Agir com duplicidade, com segundas intenções ocultas, enganando, é incorreto. É por-se ao lado da falsidade, contra a
verdade. Agir de maneira arbitrária, sem respeitar os direitos do outro, é incorreto. Só para indicar um par de exemplos.
Formulando assim, de maneira geral, parece algo abstrato. Corresponde a você enxergar estes princípios na sua
concretude.
Uma sugestão: pode começar perguntando-se se você é um indivíduo correto. Pode dar um segundo passo: perguntar-se
em que casos é decididamente incorreto - que tipo de proveito espera obter com esta forma de conduta. E por aí a fora.
(pág. 72)

Notas e citações bibliográficas:


(1) Usarei neste capítulo como sinônimos de psicoterapia algumas palavras equivalentes, a saber: onto-análise, treino
terapêutico e tratamento psicológico.
E para análise didática (A.D.) usarei também análise preparatória(A.P.). Para designar o que na linguagem médica
costuma chamar-se como paciente usarei alguns vocábulos equivalentes: coagente, interlocutor, cliente,
entrevistado, consulente.
(2) Lembro ao leitor que noutro capítulo falo dos objetivos que aspira alcançar um desenvolvimento integral, que são
os propostos por uma psicoterapia rigorosa; quatro conceitos resumem estes objetivos: espontaneidade,
autenticidade, criatividade e liberdade. É o Es-au-cri-lib
(3) Nolden, Max : Lo que se oculta en el fondo del espejo (Santiago do Chile, 1972)

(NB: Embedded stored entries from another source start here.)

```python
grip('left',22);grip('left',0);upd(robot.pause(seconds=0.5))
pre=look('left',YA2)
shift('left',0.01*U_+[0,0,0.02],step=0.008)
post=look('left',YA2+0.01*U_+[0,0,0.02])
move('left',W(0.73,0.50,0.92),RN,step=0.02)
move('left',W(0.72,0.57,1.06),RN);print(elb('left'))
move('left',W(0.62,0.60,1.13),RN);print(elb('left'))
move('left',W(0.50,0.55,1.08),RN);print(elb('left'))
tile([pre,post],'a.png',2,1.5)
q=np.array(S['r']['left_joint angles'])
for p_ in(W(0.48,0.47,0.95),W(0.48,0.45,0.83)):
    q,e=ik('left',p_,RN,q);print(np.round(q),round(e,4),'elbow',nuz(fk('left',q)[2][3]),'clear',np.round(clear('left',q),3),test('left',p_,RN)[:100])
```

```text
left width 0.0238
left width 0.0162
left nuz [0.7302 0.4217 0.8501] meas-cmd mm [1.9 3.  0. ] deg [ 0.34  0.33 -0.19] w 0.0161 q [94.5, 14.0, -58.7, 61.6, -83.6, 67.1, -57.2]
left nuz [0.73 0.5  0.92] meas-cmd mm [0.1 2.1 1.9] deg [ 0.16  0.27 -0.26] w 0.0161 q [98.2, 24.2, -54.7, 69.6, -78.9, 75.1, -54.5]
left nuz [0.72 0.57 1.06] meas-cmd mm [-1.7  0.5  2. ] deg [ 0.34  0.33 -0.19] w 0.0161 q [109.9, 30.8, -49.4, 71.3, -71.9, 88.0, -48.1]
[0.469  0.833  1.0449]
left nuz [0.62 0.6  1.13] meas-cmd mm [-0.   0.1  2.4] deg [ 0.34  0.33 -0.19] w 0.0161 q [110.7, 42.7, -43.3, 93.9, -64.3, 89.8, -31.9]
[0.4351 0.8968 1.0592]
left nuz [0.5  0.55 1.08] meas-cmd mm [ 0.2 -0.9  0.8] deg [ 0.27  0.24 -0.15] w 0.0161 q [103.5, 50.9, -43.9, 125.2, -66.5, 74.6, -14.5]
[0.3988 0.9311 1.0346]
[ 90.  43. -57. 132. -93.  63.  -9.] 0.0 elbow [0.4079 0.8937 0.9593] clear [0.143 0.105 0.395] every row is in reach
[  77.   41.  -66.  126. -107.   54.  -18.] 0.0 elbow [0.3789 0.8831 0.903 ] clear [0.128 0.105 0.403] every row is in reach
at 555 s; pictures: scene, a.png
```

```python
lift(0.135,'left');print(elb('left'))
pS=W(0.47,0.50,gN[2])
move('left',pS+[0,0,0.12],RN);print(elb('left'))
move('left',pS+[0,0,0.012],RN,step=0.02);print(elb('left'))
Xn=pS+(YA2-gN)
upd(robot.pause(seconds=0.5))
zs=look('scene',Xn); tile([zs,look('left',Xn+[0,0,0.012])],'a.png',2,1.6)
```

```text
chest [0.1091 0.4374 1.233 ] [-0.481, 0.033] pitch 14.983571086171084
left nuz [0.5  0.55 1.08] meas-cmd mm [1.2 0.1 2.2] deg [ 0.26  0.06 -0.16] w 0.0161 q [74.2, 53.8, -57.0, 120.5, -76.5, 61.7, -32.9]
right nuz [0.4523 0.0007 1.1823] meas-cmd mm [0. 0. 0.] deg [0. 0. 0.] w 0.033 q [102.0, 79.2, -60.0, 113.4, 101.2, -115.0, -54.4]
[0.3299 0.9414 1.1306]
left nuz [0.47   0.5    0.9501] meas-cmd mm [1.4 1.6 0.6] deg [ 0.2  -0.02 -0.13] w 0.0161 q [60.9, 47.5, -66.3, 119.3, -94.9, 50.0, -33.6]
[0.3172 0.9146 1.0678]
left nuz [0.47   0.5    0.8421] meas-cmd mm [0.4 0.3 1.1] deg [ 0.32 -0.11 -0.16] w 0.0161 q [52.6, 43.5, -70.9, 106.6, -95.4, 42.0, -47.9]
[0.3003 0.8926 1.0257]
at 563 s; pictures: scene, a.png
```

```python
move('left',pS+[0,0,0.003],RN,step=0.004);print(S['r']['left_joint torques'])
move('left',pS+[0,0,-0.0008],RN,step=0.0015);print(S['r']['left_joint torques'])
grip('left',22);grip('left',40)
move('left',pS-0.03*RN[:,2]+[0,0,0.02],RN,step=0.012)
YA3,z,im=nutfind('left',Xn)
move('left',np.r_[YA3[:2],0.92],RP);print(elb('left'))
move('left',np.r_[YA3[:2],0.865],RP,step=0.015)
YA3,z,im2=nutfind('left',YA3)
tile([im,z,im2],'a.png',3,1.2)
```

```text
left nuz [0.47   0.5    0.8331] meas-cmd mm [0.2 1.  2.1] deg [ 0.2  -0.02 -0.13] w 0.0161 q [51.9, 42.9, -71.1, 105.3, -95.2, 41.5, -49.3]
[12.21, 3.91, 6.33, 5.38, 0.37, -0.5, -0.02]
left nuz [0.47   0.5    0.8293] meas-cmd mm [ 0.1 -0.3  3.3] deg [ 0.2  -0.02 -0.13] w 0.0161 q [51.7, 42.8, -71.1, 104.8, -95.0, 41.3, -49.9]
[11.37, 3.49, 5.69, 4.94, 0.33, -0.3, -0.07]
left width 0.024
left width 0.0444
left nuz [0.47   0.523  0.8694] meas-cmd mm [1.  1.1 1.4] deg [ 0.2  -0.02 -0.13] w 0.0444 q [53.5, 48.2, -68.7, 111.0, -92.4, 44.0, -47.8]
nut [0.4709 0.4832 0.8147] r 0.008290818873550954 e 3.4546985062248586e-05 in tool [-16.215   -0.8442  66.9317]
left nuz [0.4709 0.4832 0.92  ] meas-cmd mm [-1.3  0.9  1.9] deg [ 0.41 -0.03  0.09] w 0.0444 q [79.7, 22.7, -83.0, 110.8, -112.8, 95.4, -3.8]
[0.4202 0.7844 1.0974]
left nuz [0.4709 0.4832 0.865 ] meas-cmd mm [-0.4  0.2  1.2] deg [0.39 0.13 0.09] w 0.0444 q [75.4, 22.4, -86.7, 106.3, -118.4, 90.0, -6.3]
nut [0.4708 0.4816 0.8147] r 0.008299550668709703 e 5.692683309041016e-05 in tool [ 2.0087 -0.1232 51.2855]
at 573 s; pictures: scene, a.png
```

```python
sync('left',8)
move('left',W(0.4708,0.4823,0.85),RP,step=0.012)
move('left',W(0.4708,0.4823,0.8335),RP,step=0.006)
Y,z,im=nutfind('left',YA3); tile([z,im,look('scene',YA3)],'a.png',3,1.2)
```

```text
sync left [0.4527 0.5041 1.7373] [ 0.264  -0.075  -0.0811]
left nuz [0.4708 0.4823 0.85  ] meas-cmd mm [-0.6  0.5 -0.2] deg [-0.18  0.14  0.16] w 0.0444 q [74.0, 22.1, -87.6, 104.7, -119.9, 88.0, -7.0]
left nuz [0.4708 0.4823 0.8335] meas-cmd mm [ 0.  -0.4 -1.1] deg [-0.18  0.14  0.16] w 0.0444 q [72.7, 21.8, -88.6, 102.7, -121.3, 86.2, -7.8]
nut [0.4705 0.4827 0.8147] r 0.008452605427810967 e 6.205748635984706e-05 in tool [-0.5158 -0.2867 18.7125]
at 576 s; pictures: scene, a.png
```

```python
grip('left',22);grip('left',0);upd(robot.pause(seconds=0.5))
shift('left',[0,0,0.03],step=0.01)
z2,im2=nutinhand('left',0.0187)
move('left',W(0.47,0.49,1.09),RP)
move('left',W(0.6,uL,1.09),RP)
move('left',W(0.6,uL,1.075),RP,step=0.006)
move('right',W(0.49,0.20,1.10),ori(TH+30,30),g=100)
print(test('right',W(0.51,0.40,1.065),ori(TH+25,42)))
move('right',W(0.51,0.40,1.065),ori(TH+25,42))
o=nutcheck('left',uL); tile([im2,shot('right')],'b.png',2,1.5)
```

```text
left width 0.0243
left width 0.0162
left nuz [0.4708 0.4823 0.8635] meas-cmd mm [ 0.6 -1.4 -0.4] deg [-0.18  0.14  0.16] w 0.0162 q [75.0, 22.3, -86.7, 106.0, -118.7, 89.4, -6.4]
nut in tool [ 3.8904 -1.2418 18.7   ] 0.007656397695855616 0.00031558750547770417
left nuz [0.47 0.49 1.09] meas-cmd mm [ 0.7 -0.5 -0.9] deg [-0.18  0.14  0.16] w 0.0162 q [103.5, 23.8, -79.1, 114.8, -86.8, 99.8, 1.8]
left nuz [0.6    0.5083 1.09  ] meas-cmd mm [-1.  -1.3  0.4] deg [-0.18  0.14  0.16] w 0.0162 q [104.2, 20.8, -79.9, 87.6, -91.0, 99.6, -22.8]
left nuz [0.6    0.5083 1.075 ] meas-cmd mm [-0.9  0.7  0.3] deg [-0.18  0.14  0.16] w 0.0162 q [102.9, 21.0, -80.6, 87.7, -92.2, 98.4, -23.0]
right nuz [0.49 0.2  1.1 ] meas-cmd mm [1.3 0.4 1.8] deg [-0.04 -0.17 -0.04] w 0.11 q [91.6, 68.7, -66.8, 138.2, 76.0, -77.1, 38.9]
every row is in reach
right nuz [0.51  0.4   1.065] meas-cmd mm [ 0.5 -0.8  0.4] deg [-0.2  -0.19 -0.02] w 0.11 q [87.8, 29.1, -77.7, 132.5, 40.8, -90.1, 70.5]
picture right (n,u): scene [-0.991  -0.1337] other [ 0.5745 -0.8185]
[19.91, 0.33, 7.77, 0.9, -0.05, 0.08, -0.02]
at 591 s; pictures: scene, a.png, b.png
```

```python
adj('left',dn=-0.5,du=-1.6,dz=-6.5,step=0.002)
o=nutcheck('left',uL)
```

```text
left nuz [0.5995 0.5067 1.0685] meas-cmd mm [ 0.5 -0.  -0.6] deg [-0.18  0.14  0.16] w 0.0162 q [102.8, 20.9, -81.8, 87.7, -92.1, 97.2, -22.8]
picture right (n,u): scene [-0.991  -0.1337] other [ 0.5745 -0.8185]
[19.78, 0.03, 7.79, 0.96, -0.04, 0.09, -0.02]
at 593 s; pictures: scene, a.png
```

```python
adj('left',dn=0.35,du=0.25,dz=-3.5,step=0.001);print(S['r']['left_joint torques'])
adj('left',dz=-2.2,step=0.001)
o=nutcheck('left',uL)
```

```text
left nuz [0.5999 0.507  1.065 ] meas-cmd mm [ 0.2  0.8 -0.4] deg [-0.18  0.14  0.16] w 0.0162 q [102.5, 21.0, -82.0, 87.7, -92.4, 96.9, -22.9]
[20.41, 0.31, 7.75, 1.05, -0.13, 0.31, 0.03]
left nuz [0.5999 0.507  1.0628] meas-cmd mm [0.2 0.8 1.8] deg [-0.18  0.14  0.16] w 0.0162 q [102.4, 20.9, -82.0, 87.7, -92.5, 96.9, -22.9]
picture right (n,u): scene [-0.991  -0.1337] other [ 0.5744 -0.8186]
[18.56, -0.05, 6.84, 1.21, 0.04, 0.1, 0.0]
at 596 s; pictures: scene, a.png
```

(4) Walkenstein, Eeilen: Bitolando pela psiquiatria (Ed. Brasiliense, 1980. S. Paulo)
(5) Kafka, Franz: A Colônia penal (Livraria Exposição do Livro, S.P.)
(6) Em meu livro "As Dimensões da Vida Humana", (Novos Horizontes Editora, S.Paulo, 1998) no capítulo sobre a
dimensão valorativa exponho as 8 vias do caminho correto segundo Buda.
(7) lrvin Yalom: Os desafios da terapia. Ediouro, S.Paulo, 2006. Este psicólogo inclusive pede uma suposta ajuda ao
paciente narrando um caso similar ao dele. Uma vez ouvido o caso o cliente toma maior consciência da armadilha
que inventou para não sair de uma situação.